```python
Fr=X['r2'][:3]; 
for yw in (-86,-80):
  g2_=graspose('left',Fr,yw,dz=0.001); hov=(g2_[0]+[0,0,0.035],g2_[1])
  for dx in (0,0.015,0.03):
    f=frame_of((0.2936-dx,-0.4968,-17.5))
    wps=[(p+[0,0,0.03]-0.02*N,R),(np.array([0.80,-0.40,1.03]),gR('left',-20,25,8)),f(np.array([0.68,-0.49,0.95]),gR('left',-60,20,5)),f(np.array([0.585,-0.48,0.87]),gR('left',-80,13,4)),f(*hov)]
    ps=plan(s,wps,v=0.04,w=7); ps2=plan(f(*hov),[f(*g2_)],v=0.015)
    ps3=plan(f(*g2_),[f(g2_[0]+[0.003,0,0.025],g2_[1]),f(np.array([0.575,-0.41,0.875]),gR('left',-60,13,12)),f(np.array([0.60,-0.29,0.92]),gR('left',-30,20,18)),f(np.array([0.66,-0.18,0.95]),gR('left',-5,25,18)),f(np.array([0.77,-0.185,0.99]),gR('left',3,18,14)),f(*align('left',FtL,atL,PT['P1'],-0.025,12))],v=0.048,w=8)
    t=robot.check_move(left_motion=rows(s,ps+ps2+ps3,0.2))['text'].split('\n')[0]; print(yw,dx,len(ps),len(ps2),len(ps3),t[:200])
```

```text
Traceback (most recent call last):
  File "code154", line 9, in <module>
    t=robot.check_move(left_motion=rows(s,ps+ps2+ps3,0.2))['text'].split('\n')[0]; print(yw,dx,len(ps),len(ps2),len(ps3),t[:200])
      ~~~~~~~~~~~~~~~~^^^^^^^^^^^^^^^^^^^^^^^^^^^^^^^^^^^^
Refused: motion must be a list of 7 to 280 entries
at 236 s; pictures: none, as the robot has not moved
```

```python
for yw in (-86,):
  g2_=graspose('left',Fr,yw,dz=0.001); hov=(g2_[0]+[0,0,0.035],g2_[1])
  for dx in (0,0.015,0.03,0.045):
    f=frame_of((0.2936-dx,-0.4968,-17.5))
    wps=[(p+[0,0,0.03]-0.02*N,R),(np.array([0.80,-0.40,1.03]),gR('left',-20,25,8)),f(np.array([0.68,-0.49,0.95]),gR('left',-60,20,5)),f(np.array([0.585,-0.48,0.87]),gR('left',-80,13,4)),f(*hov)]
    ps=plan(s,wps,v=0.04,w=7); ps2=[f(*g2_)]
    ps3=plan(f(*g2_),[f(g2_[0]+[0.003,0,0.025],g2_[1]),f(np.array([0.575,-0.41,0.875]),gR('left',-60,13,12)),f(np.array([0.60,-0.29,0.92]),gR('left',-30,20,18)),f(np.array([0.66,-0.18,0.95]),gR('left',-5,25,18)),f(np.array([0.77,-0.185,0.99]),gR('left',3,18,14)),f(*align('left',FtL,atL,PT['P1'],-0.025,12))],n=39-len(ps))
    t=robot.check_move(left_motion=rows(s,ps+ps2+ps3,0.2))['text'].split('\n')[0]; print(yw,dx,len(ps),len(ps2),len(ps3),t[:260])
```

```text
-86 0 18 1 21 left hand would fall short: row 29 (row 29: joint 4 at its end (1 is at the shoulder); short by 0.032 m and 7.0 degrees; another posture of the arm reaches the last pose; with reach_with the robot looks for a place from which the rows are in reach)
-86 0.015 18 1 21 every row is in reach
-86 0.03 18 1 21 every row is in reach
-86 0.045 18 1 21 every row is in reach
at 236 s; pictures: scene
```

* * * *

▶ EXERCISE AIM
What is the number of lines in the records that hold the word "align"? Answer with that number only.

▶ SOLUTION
2